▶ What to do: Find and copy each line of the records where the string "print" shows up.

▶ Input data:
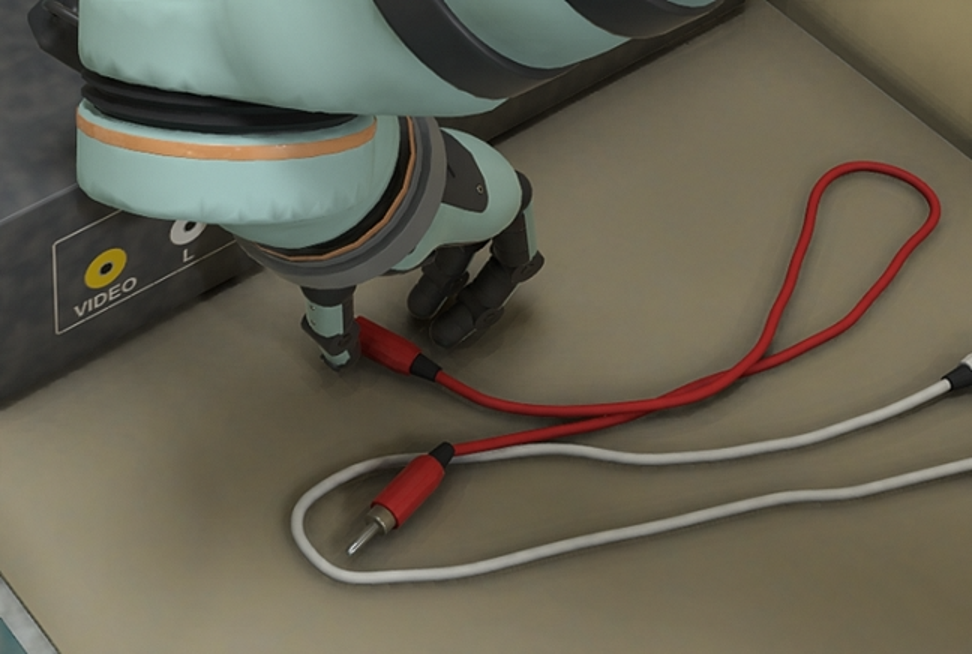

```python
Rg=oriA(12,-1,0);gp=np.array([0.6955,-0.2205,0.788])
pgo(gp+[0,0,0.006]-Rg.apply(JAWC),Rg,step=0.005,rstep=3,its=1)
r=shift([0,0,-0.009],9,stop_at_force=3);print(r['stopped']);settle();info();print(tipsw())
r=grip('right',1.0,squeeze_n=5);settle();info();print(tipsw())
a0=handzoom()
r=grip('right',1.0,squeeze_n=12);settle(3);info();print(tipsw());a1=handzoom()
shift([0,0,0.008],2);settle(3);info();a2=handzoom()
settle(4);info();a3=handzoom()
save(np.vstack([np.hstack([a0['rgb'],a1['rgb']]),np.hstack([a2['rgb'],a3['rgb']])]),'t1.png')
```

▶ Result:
r=shift([0,0,-0.009],9,stop_at_force=3);print(r['stopped']);settle();info();print(tipsw())
r=grip('right',1.0,squeeze_n=5);settle();info();print(tipsw())
r=grip('right',1.0,squeeze_n=12);settle(3);info();print(tipsw());a1=handzoom()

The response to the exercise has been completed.